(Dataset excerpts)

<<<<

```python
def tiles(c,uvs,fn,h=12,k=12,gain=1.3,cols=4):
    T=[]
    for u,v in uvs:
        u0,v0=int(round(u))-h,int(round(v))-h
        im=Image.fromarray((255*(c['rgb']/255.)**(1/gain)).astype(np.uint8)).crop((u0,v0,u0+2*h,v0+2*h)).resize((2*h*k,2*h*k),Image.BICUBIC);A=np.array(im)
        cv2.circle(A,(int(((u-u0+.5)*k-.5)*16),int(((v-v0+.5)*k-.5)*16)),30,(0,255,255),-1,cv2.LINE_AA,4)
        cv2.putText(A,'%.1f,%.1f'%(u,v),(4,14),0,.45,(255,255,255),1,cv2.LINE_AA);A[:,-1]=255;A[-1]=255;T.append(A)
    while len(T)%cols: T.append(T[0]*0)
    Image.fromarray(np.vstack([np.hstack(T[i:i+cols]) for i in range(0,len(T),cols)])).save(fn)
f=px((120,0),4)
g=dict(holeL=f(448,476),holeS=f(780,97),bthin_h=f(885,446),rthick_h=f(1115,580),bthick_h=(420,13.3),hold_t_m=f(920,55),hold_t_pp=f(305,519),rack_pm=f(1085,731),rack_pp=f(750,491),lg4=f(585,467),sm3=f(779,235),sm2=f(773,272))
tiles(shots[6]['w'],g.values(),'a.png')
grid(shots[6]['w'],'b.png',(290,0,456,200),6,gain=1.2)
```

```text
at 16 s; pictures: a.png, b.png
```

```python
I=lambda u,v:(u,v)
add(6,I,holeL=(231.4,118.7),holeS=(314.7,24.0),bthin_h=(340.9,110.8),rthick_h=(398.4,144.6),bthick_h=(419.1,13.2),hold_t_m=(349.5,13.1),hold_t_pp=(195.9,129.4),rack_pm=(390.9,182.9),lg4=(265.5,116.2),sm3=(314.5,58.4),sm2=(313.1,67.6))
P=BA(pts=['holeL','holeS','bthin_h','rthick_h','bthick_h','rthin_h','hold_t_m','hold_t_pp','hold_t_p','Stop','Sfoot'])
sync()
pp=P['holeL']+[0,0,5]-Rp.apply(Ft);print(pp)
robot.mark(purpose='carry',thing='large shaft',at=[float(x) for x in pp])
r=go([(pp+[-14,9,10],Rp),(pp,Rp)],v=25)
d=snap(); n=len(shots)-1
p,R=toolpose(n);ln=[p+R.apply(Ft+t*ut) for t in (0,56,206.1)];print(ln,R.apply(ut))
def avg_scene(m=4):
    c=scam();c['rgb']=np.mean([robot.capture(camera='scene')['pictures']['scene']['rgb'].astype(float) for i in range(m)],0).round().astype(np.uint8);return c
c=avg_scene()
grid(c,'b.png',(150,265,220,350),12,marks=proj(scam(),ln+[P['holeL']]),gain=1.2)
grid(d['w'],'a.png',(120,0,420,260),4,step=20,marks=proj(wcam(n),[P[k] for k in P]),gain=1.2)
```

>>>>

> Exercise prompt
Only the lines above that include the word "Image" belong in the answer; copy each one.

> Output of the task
        im=Image.fromarray((255*(c['rgb']/255.)**(1/gain)).astype(np.uint8)).crop((u0,v0,u0+2*h,v0+2*h)).resize((2*h*k,2*h*k),Image.BICUBIC);A=np.array(im)
    Image.fromarray(np.vstack([np.hstack(T[i:i+cols]) for i in range(0,len(T),cols)])).save(fn)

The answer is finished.